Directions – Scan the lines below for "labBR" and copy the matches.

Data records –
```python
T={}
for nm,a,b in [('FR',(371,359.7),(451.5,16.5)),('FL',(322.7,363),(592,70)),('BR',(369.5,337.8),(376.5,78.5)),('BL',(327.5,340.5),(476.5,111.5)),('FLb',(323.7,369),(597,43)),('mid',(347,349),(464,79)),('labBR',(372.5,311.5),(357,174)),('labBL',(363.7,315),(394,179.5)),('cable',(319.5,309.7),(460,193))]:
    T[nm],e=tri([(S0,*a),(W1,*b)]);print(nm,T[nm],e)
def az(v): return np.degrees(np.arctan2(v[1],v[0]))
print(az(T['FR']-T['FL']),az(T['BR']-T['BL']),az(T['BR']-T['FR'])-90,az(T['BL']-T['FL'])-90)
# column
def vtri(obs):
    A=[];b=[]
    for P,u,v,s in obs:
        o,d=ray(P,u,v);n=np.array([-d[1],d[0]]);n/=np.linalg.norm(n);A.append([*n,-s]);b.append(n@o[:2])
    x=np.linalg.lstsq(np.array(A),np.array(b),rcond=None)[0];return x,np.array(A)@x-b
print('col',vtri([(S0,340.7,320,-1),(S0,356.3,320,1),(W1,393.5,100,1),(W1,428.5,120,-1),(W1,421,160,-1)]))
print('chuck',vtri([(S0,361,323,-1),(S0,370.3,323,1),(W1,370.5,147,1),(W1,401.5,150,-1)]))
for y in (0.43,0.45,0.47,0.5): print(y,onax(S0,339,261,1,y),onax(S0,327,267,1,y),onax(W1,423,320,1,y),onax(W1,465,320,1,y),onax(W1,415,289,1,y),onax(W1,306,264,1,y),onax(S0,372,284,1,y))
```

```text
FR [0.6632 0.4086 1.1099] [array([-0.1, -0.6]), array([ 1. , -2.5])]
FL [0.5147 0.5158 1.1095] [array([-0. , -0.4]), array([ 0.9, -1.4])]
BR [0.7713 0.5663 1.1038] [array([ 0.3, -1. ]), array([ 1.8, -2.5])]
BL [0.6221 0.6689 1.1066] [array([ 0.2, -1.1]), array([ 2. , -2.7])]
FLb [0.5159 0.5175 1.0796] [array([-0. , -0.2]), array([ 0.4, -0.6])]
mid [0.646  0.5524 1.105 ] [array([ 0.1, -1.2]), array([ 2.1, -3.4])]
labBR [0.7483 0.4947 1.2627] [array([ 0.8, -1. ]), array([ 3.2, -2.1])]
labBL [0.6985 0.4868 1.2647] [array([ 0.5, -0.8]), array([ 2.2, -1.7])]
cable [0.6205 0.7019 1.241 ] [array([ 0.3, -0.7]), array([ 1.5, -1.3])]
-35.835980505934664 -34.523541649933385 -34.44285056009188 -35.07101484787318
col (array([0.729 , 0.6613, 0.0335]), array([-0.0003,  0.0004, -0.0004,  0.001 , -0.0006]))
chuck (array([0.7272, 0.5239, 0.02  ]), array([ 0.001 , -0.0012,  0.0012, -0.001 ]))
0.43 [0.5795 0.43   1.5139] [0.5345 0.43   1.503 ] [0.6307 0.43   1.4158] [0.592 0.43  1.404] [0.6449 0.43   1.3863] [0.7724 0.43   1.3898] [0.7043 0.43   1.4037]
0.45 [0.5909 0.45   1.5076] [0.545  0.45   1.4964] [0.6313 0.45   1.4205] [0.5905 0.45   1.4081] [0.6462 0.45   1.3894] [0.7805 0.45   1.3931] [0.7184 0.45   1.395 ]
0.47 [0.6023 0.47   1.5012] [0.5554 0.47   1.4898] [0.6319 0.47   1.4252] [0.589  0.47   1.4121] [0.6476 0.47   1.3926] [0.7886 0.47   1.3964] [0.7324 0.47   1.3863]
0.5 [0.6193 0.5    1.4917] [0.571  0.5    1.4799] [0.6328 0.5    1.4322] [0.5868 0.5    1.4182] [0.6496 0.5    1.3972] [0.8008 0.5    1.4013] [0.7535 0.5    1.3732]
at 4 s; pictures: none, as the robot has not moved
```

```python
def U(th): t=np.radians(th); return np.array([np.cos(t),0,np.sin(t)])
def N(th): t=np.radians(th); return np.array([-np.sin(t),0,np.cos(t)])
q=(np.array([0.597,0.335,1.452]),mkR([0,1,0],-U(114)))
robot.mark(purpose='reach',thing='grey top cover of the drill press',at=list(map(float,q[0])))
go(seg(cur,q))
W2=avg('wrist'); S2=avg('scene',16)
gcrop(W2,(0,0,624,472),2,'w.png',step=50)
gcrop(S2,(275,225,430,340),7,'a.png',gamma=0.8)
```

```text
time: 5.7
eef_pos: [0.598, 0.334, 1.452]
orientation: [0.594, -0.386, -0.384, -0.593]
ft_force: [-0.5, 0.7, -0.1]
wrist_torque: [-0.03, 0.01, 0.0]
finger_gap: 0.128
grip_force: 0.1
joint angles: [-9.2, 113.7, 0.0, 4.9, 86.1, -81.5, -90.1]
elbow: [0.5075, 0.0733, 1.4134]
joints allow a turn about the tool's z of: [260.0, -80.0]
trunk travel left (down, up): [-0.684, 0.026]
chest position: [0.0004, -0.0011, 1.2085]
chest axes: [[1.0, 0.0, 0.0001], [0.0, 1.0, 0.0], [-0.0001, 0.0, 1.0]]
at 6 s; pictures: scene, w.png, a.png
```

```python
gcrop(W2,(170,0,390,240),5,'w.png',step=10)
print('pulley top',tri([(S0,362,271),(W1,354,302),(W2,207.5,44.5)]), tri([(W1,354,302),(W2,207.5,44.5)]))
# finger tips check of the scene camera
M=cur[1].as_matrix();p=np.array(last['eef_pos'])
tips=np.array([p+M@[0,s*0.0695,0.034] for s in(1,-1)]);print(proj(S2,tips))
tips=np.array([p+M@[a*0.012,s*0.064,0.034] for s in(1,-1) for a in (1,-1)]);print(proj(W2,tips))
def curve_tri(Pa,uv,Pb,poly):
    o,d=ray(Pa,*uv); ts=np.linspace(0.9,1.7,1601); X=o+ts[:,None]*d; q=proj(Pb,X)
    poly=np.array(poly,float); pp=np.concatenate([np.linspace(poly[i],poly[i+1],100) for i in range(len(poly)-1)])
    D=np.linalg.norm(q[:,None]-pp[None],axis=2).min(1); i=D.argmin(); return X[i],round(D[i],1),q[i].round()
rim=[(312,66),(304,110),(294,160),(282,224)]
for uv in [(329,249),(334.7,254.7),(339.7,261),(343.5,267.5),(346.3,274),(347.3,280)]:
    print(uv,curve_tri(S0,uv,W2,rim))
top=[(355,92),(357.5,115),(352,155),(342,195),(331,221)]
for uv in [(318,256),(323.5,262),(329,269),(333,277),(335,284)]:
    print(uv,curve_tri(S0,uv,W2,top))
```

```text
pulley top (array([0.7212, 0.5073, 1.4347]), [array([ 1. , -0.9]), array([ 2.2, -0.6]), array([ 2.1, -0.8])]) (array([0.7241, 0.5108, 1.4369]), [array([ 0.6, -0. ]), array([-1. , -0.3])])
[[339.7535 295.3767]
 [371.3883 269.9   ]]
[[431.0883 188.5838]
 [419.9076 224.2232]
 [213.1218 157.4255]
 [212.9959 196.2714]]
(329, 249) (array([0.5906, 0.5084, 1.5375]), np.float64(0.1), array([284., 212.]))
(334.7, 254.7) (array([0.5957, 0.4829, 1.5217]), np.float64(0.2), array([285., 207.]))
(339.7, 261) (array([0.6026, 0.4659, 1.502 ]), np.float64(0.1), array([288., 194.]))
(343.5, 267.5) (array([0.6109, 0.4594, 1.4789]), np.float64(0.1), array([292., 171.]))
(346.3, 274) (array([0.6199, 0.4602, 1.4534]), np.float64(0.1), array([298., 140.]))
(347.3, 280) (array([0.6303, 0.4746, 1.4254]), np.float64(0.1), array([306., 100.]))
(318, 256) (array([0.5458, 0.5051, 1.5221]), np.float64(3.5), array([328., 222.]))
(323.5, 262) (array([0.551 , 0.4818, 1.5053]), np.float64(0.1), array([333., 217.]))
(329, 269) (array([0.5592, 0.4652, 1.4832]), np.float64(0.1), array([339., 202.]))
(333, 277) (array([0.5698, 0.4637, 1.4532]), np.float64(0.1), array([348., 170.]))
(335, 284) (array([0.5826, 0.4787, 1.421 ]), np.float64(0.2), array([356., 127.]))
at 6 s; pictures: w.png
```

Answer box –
for nm,a,b in [('FR',(371,359.7),(451.5,16.5)),('FL',(322.7,363),(592,70)),('BR',(369.5,337.8),(376.5,78.5)),('BL',(327.5,340.5),(476.5,111.5)),('FLb',(323.7,369),(597,43)),('mid',(347,349),(464,79)),('labBR',(372.5,311.5),(357,174)),('labBL',(363.7,315),(394,179.5)),('cable',(319.5,309.7),(460,193))]:
labBR [0.7483 0.4947 1.2627] [array([ 0.8, -1. ]), array([ 3.2, -2.1])]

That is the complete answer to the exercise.